Over the past ten years, China experienced the fastest growth in gross domestic product per capita of any major economy. Explosive growth of factories in China, coupled with low labor costs and a burgeoning workforce, created an extremely attractive manufacturing environment for global companies looking to expand their footprint in a continually increasing competitive environment.
China offers the potential to drive down costs significantly, provide specialized expertise in cutting-edge electronics and other technological areas, and provide a gateway to Asia, one of the world’s fastest-growing healthcare markets.
As a result, many manufacturing companies quickly set up in China. In spite of affordable operations and rapid growth, not all companies are prepared to handle the significant challenges China also presents.
Intellectual property protection, product quality, high worker turnover and cultural differences are just a few of the challenges facing a medical device company. The following are key considerations when deciding whether to utilize a China-based design and manufacturing services provider.
One notable change in China’s business dealings with the West is that it is no longer necessary to have a Chinese partner to establish a presence in the country. In fact, in the medical device sector, having a local manufacturer might actually be a disadvantage. Chinese manufacturers may not be familiar or compliant with current good manufacturing practices, and quality system regulations, for example.
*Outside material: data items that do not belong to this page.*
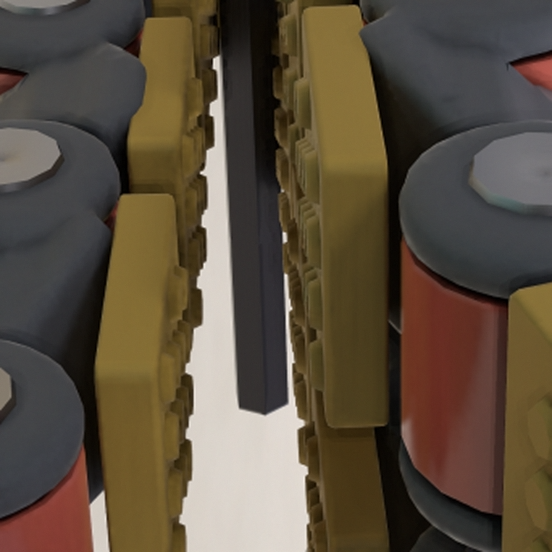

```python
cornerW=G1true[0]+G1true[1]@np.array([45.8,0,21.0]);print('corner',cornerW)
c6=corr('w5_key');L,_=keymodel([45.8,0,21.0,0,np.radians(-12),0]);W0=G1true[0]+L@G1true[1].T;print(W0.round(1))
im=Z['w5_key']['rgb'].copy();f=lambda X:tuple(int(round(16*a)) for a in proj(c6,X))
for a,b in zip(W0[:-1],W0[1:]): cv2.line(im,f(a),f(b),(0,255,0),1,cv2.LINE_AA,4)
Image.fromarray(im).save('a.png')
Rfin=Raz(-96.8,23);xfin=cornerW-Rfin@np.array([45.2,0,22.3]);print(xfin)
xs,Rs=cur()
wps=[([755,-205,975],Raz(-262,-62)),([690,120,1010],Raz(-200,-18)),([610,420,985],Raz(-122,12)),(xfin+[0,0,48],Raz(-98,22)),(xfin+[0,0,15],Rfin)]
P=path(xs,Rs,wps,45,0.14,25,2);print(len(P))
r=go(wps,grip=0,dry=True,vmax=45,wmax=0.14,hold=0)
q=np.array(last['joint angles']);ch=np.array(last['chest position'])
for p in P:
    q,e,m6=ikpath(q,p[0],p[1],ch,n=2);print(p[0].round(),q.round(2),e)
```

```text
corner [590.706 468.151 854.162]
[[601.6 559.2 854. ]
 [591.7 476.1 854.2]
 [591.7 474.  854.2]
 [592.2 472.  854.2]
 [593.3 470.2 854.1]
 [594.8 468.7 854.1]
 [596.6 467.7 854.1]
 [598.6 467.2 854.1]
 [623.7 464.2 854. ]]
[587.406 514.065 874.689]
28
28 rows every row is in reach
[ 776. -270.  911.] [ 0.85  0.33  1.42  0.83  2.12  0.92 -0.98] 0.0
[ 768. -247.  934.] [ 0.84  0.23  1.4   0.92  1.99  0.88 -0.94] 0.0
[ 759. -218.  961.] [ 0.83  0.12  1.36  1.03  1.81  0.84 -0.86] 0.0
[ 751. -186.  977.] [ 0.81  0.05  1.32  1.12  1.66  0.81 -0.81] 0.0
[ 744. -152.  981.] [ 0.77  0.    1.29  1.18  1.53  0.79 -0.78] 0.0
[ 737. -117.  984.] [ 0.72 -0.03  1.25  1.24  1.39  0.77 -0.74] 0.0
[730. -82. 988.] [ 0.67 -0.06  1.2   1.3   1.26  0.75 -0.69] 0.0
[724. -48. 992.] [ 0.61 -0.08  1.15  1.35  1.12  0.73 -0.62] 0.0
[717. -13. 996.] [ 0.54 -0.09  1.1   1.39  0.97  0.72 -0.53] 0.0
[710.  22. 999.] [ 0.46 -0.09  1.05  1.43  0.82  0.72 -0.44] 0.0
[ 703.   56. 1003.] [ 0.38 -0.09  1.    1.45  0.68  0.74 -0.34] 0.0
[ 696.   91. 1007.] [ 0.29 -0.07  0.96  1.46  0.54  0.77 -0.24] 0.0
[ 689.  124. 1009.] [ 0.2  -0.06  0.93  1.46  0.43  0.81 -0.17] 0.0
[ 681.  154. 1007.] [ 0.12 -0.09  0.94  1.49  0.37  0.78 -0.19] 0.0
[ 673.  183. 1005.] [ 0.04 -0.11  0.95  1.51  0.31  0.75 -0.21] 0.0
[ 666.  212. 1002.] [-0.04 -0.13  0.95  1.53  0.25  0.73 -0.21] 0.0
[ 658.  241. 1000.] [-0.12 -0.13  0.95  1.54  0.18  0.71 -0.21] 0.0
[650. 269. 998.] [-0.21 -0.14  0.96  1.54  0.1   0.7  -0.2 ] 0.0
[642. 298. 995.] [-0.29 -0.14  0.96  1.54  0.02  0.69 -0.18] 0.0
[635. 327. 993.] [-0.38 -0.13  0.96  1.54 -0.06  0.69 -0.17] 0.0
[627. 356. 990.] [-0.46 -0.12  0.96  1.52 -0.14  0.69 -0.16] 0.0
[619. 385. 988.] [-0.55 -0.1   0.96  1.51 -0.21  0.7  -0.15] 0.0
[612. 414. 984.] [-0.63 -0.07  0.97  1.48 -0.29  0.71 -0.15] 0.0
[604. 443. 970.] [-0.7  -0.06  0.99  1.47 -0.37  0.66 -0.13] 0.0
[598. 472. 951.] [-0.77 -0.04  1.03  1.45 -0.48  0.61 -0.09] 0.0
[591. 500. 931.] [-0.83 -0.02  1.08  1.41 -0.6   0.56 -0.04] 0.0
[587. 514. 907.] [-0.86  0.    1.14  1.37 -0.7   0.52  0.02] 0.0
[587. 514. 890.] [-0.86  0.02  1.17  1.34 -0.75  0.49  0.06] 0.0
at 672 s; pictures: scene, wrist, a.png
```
Working with the China-based division of a global design and manufacturing services firm rather than a local Chinese company can offer the best of both worlds – not only for intellectual property protection but also to gain a partner with a better understanding of international standards and experience in addressing multinational requirements, particularly sourcing and logistics.
While the global economy has made the world much smaller, material acquisition can still present availability and logistical challenges. Extra expenses from utilizing the existing supply chain to support distant operations can quickly erode benefits from lower-cost manufacturing in China. Therefore, manufacturers should consider expanding their approved supplier lists to include local or regional companies.
A red flag when considering outsourcing in China is the risk to intellectual property. China has become skillful at duplicating goods; therefore a device company should conduct a risk assessment, beginning with an evaluation of the potential exposure. Selecting a China-based provider that is part of a non-Chinese company can substantially mitigate risk. Knowing that the China-based provider’s parent understands, has experience with and honors the intent of intellectual property agreements can increase confidence in the partnership.
It is essential to evaluate a manufacturing partner based upon their total value proposition – not just cost-effectiveness and location but also expertise in all elements of the process. Whether the company’s goal is cost reduction or market penetration, it can be achieved with the right design and manufacturing services partner.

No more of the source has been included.